Depuis l’Hexagone, l’espace maritime vaste et reculé qui rassemble l’Océanie (à l’est de l’État-continent australien) et le Pacifique Sud (encore plus à l’est) n’est pas tout à fait inconnu, principalement du fait d’une présence territoriale française en Mélanésie (Nouvelle-Calédonie) et en Polynésie (ce territoire d’Outre-mer de la France, ventilé sur une centaine d’îles aux noms souvent évocateurs, prêtant à la rêverie – Papeete, Moorea…).
En revanche, les luttes d’influence régionale, les rivalités croissantes, les ambitions parfois contraires entre micro-acteurs insulaires locaux, et enfin les tensions entre grandes puissances extérieures avides d’y rayonner et d’y prospérer, seront généralement moins familières au lecteur occidental.
Cette situation de moindre intérêt est compréhensible, mais elle pourrait évoluer du fait d’une actualité régionale de plus en plus animée, lointain reflet des problématiques d’un XXIe siècle complexe (changements climatiques, course aux ressources minérales en mer profonde, rivalités Chine-États-Unis, etc.).
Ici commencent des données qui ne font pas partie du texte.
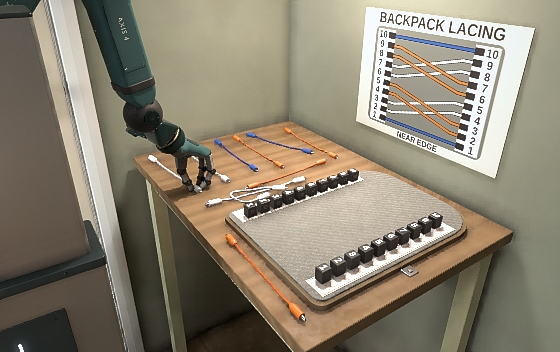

Les Îles Salomon : de la périphérie australienne à la tentation chinoise
Dernièrement, à l’est de l’effervescente Papouasie-Nouvelle-Guinée et au nord de la Nouvelle-Calédonie, un modeste acteur insulaire régional a fait parler de lui à diverses reprises, en des termes plus ou moins flatteurs : les Îles Salomon (capitale Honiara), une monarchie constitutionnelle de 820 000 sujets s’étirant sur 29 000 km², et ébranlée il y a encore peu par des troubles civils et des violences interethniques.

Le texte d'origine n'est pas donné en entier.